Moment conditions for the asymptotic completeness of iid gap sequences
Vahram Asatryan, Erik Babasyan, Sevak Mkrtchyan
TL;DR
The paper investigates asymptotic completeness properties of random weight sequences generated by i.i.d. gaps, and shows that almost-sure asymptotic $2$-completeness holds under the weaker condition $\mathbb{E}[X^2]<\infty$ via renewal-theoretic intersection arguments. It further establishes weak asymptotic $k$-completeness under the finite first moment condition $\mathbb{E}[X]<\infty$ by leveraging Schnirelmann density and Mann's theorem, with a special strengthening to asymptotic $2$-completeness when $k=2$. The work links delayed renewal process intersections to additive representation in random sequences and clarifies how moment conditions govern the transition from weak to strong forms of asymptotic completeness.
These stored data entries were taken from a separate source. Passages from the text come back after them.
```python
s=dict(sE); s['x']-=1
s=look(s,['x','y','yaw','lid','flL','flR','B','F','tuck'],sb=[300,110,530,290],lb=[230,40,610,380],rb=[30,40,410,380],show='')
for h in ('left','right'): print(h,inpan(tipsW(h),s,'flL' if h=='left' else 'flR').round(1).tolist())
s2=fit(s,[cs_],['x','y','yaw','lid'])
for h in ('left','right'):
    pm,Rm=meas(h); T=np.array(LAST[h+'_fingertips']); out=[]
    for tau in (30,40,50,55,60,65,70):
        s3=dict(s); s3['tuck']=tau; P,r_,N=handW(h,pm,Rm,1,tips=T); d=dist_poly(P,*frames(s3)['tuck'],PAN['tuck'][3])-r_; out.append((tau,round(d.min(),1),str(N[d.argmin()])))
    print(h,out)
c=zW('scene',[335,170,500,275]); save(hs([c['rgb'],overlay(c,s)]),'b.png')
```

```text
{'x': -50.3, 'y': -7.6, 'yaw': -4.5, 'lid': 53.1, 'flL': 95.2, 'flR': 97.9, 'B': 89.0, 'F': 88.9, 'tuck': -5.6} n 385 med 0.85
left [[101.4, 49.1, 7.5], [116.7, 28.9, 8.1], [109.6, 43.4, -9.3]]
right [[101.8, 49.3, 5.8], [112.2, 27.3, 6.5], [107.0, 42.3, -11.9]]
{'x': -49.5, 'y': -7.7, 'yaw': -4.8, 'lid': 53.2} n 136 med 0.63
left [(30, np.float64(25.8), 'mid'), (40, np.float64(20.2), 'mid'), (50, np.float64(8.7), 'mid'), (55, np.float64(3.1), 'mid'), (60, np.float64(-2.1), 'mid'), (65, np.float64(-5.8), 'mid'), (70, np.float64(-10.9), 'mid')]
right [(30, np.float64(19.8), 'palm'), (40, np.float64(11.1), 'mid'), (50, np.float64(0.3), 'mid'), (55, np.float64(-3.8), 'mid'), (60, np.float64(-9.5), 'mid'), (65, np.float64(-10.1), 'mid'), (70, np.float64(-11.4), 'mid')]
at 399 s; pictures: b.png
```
These results relax previous moment-generating-function requirements and illuminate the role of renewal theory in random sumset problems, offering a bridge between probabilistic renewal techniques and additive combinatorics.
Abstract
We study conditions under which integer sequences with independent, identically distributed gaps are asymptotically $k$-complete, meaning that every sufficiently large integer can be represented as the sum of exactly $k$ distinct elements of the sequence, or equivalently whether $k$-fold sumsets with distinct entries from such sequences generate all sufficiently large integers. Prior results established asymptotic completeness under strong conditions on the gap distribution involving the moment generating function. Leveraging renewal theory our main result shows that asymptotic $2$-completeness holds almost surely under the much weaker assumption of a finite second moment. Furthermore, using Schnirelmann densities and Mann's theorem we show weak asymptotic $k$-completeness under only a finite first moment condition, albeit with an upper bound on the first moment.